От взгляда, что лезвием полосовал, отмахнулась, и стянула тяжёлое от воды платье через голову. Смущение давно отпустило. Теперь всё каким-то естественным казалось. И непонятно было, как без него всё это время влачила бренное существование. Сняла бельё и решительно через него переступила, оказываясь к Татарину ближе. А он снова сомневался. Привык меня ломать, а теперь словно и не верил податливости. Подступившись ближе, ребром ладони по линии подбородка провёл, тут же пальцами шею перехватил и едва ощутимо её сжал, определённую степень доверия очерчивая. Не понимая того, что оно давно безгранично.
— Что ты задумала? — Зло прошипел, ледяной глыбой надо мной навис, а я только лишь губы языком обвела и Татарин сдался. Застонал сквозь зубы, глаза прикрыл, успокаиваясь.
Сначала нежным и мягким был, потом агрессивным, резким, грубым.
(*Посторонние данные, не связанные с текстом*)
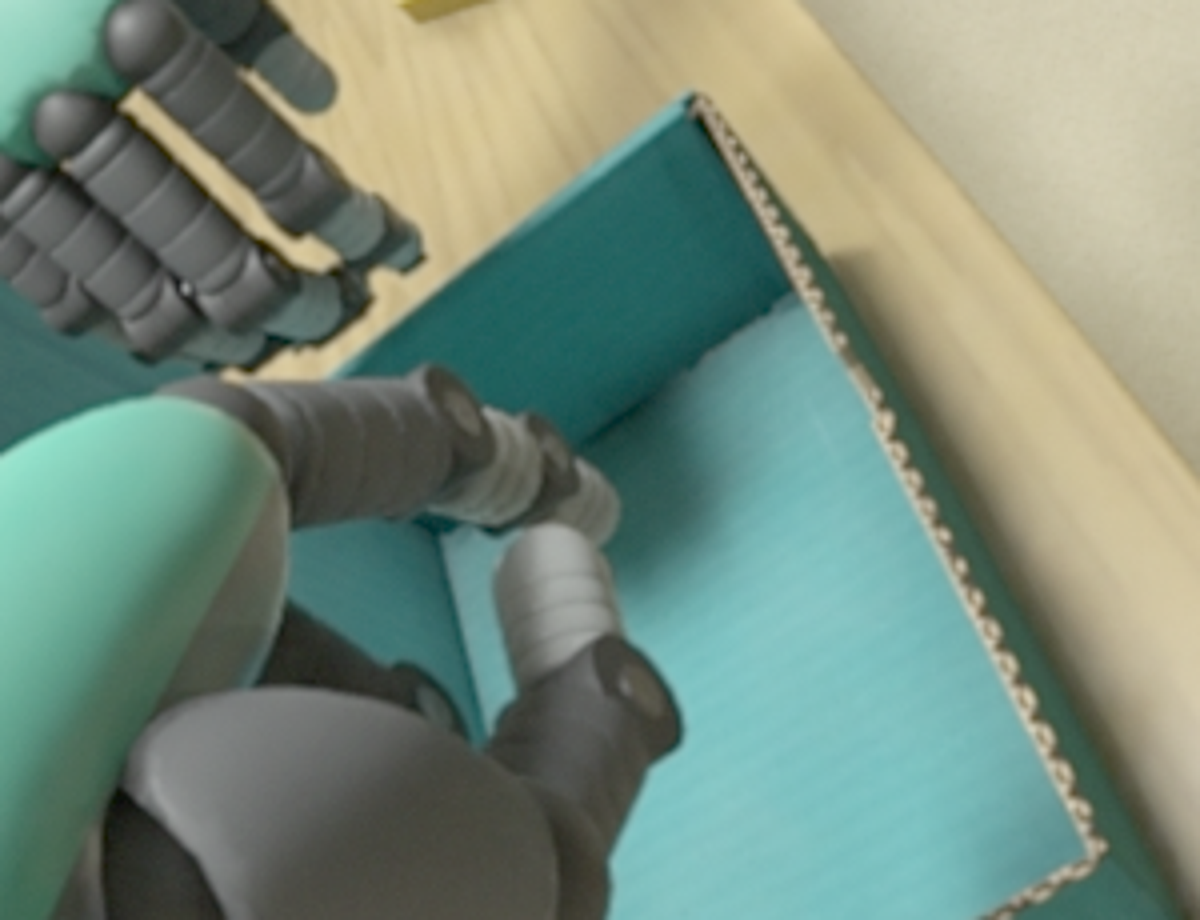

Точно, как и обещал. А я взглядом в слова, написанные на его руках, вцепилась, и словно голос, им вторящий слышала. Его голос. Волшебный, гипнотический, заставляющий отключиться.
Проснулась я одна. Из каюты вышла, глянула, а Татарин в море плавает, мощными гребками рассекая водную гладь. На меня поглядывает с интересом, с вызовом, словно зацепить этим хочет. На борт поднялся и принял из моих рук полотенце, так и не проронив ни слова.
— Ты оставил меня одну после первой брачной ночи. Совесть не мучает?
— Дорогая, вести светские беседы с утра пораньше дурной тон. Предпочитаю заняться сексом и оставить все недопонимания в прошлом. — Вопреки словам, легко коснулся он моих губ. — Ты спала, а я уже нет. Горячая, голая, соблазнительная. Боялся, что не сдержусь. — Пояснил тут же. Домой? — Огорошил вопросом, растеряться заставляя.
— А у тебя и дом есть? Вот уж точно глупая я женщина, от такого завидного жениха столько лет бегала!
— Дома нет, есть квартира. Но тебя я туда не поведу. Логово разврата. Пару дней побудем у родителей, а потом я решу вопрос.
— А у родителей…
— А у родителей дом есть. — Поторопился Татарин на незаданный вопрос ответить.
— Боишься оставлять меня без присмотра? — Догадалась я, а он довольно рассмеялся.
— Да ты зришь в корень, детка! — Восторженно проговорил. — Нужно кое-что решить и отвлекаться на мысли, не сбежала ли ты в очередной раз…
— Я не сбежала Татарин. — Заявила я, а он лишь насмешливо фыркнул. Слишком вызывающе и как-то унизительно. — И замуж выходила не для того, чтобы бегать. Ты сразу уясни этот факт и прекрати всякий раз по этому поводу язвить.